固定資産管理台帳は、企業の所有する土地や不動産、償却資産などの情報を集約・管理する書類です。確定申告の際に必要となる補助簿であるため、固定資産や償却資産を所有している場合には作成する義務が発生します。
固定資産管理台帳の目的
固定資産管理台帳の作成は企業の義務ですが、大きく分けて3つの目的があります。確定申告で損をしないためにも、なぜ固定資産管理台帳を作成する必要があるのかを理解しておきましょう。
目的①会計処理目的
確定申告の際に必ず作成することになる貸借対照表や損益計算書には、具体的な設備の価格や減価償却費の内訳は記載されません。設備投資にかかる企業の財政状況の根拠を示し、クリアな運営であることを証明するために、固定資産管理台帳が必要となります。
目的②税務処理目的
税金計算にかかる控除のうち、減価償却費が正しく計算されているかを税務調査で証明するために、固定資産管理台帳が必要となります。
目的③資産管理目的
企業の所有する資産がどこにどれだけあるかという情報を集約するために、固定資産管理台帳を作成します。資産の増減など情報を把握しておくことで、節税につながる場合もあります。

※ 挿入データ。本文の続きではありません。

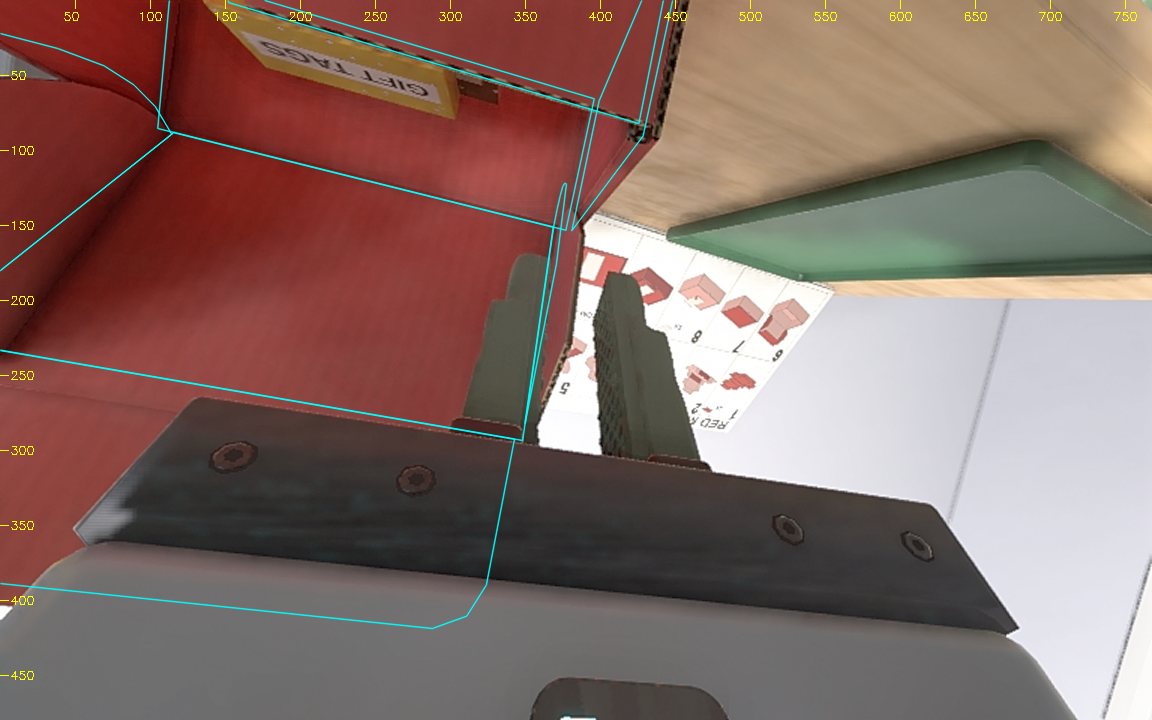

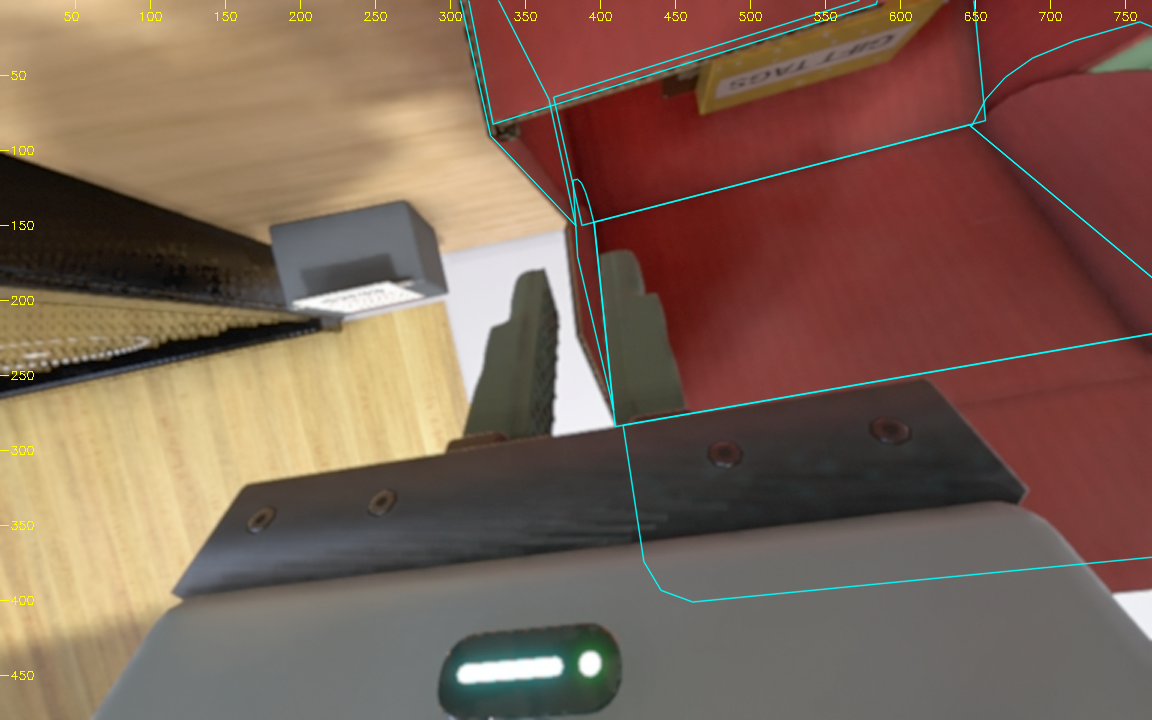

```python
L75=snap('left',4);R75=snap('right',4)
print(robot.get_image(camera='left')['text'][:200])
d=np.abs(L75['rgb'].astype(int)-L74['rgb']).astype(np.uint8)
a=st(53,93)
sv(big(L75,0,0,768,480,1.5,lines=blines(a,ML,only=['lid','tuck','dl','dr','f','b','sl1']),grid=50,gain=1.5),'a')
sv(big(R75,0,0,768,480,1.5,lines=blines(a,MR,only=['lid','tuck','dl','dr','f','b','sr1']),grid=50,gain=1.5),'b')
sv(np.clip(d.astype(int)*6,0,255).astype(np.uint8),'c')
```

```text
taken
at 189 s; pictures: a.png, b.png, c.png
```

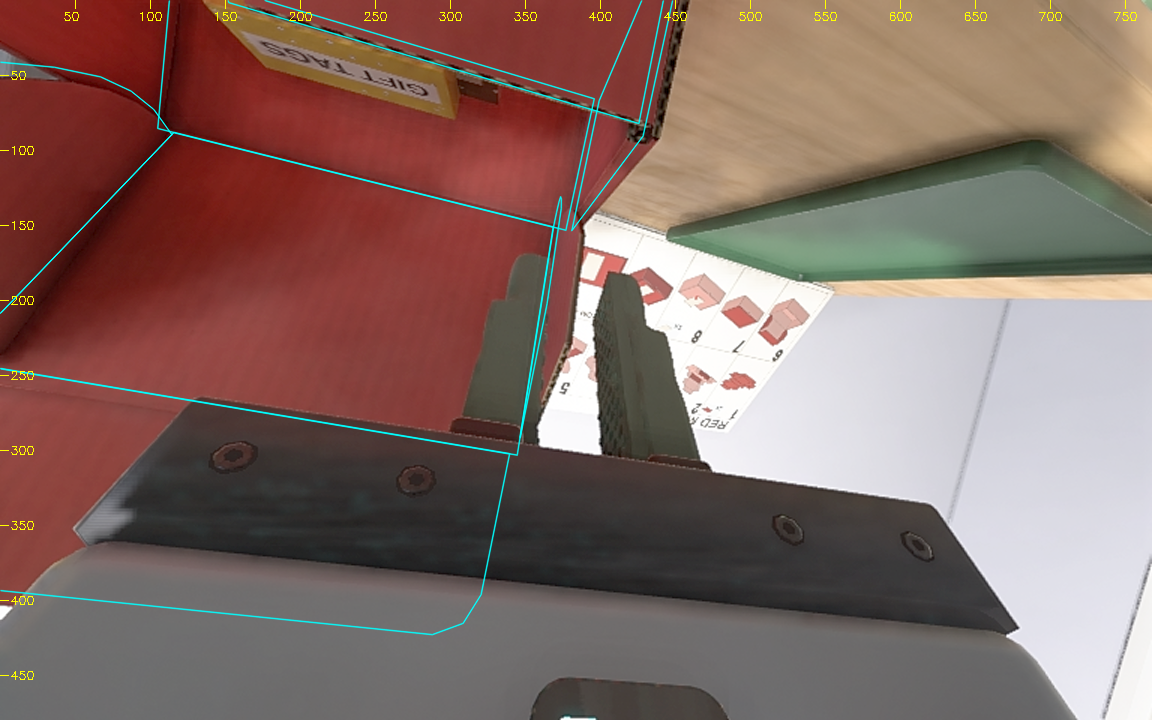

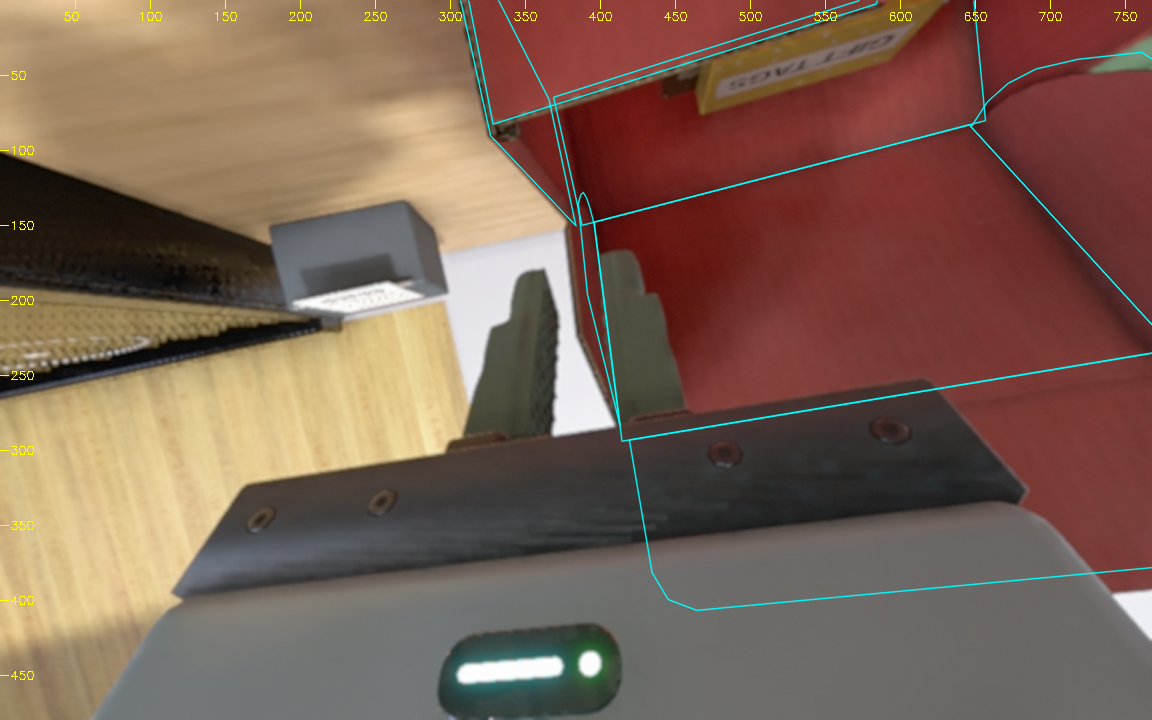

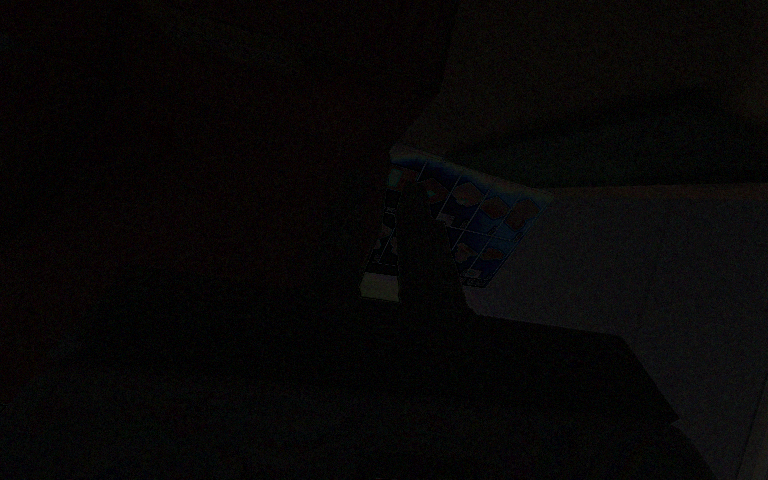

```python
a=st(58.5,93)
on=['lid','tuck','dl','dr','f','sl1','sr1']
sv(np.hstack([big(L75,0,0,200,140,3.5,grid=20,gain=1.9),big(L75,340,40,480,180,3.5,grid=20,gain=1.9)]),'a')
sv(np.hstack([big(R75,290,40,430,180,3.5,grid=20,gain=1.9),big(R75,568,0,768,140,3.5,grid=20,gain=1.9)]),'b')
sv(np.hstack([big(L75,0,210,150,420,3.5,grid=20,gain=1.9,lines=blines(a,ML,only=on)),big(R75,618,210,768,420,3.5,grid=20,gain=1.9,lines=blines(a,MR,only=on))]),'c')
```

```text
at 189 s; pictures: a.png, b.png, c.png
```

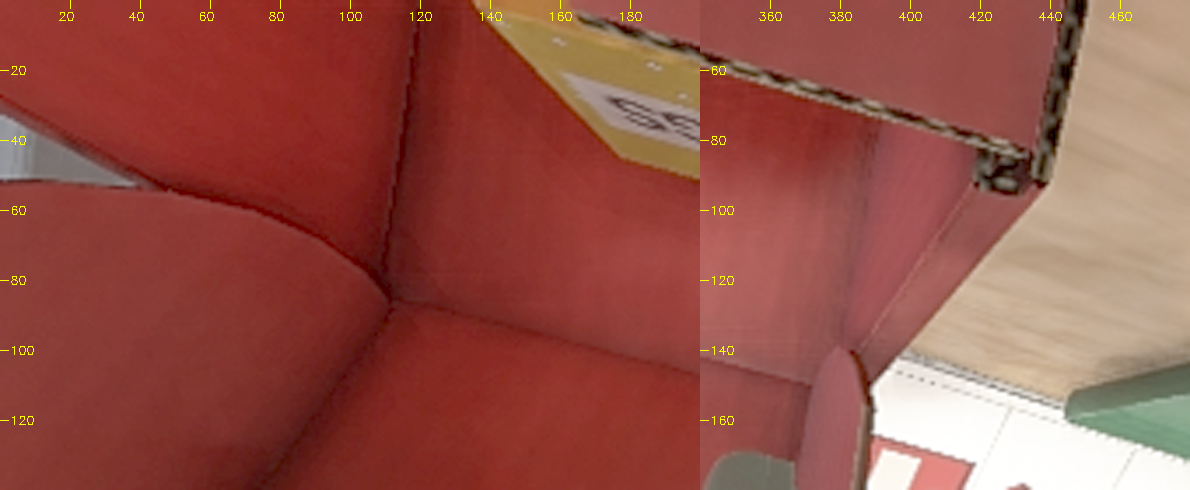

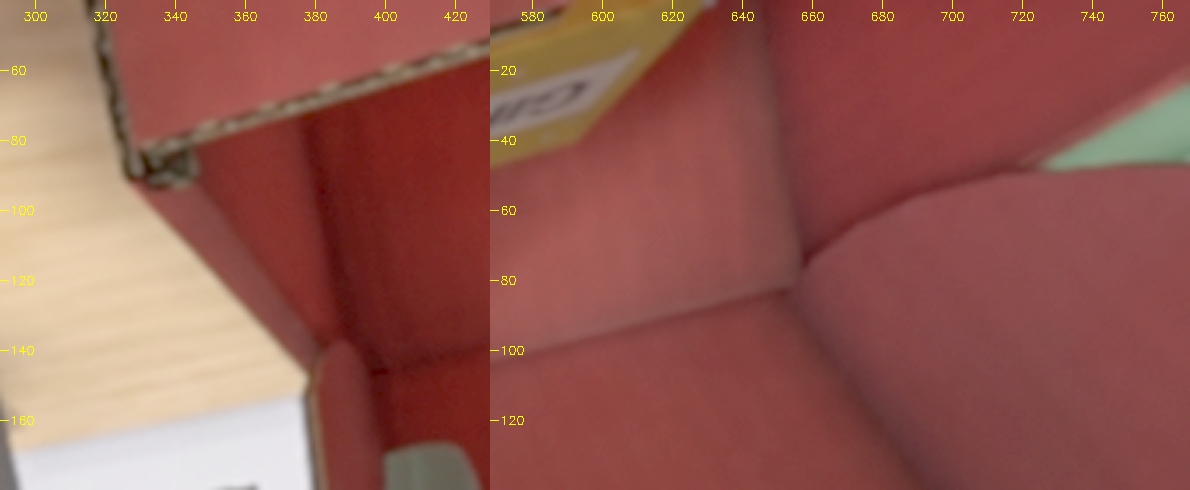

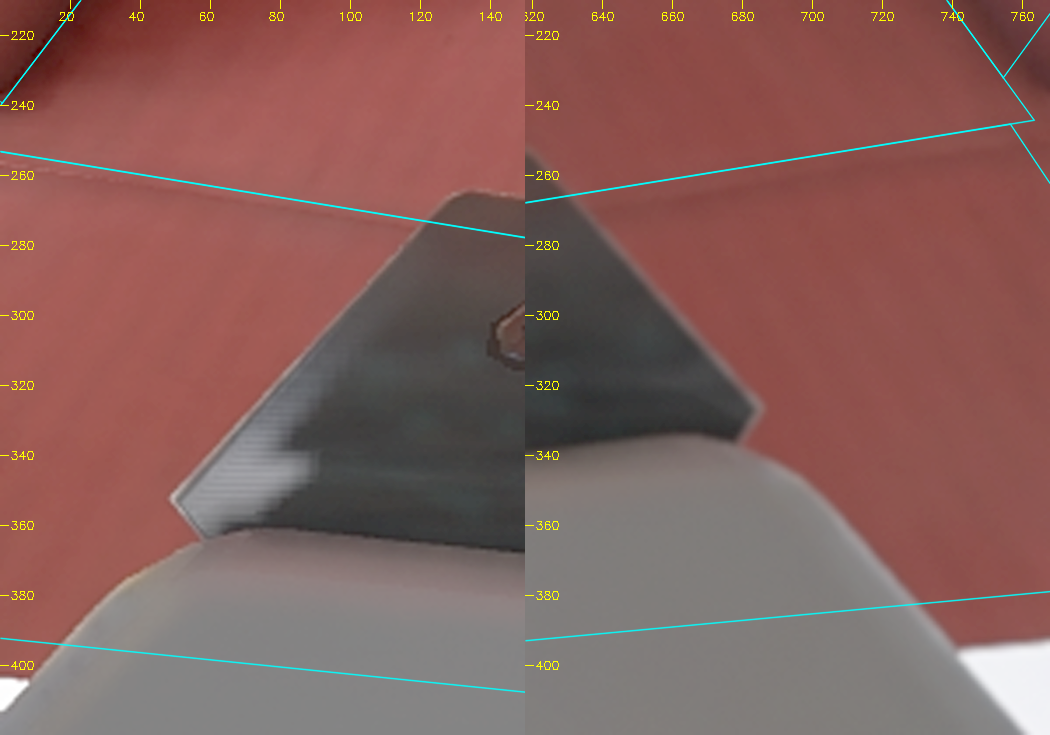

また土地や建物といった動かせない資産に関しては、毎年実地調査(実地棚卸)を行う必要があるのですが、所在地の確認や不正に使用、売却されていないかを確かめる際にも、固定資産管理台帳を活用します。
固定資産管理台帳の作成手順
ここでは、固定資産管理台帳の具体的な作成手順をご紹介します。確定申告の時期になって困らないためにも、必要な情報を確認するようにしてください。
①帳簿に記載するべき事項を決める
固定資産管理台帳には決まったフォーマットがありません。そのため、台帳に記入する項目を決めておく必要があります。台帳に記入する項目としては、以下の情報が挙げられます。
- ●資産名
- ●固定資産番号
- ●資産の区分
- ●取得年月日
- ●管理部門
- ●償却率
- ●耐用年数
- ●償却方法
- ●個数
- ●備考
ここに挙げた情報のうち、資産の区分、償却率、耐用年数に関しては税法で細かく定められています。国税庁が提供している耐用年数表を参考にして記入するのはもちろんのこと、記帳した内容に変更があれば、速やかに変更するようにしてください。
参考URL:耐用年数表|国税庁
②エクセルまたは会計システムで作成する
固定資産管理台帳は、エクセルや会計ソフトなどのツールを利用して作成することが可能です。ここでは、固定資産管理台帳をエクセルや会計ソフトで作成する方法をご紹介します。
エクセルで作成する場合
固定資産管理台帳に必ず記入しなければならない項目はないため、エクセルで作成する場合には、自由なフォーマットで作成することが可能です。エクセルで作成する際には、まず行・列どちらかに手順①で決めた記帳事項を登録し、もう一方に固定資産を番号順に記入していきます。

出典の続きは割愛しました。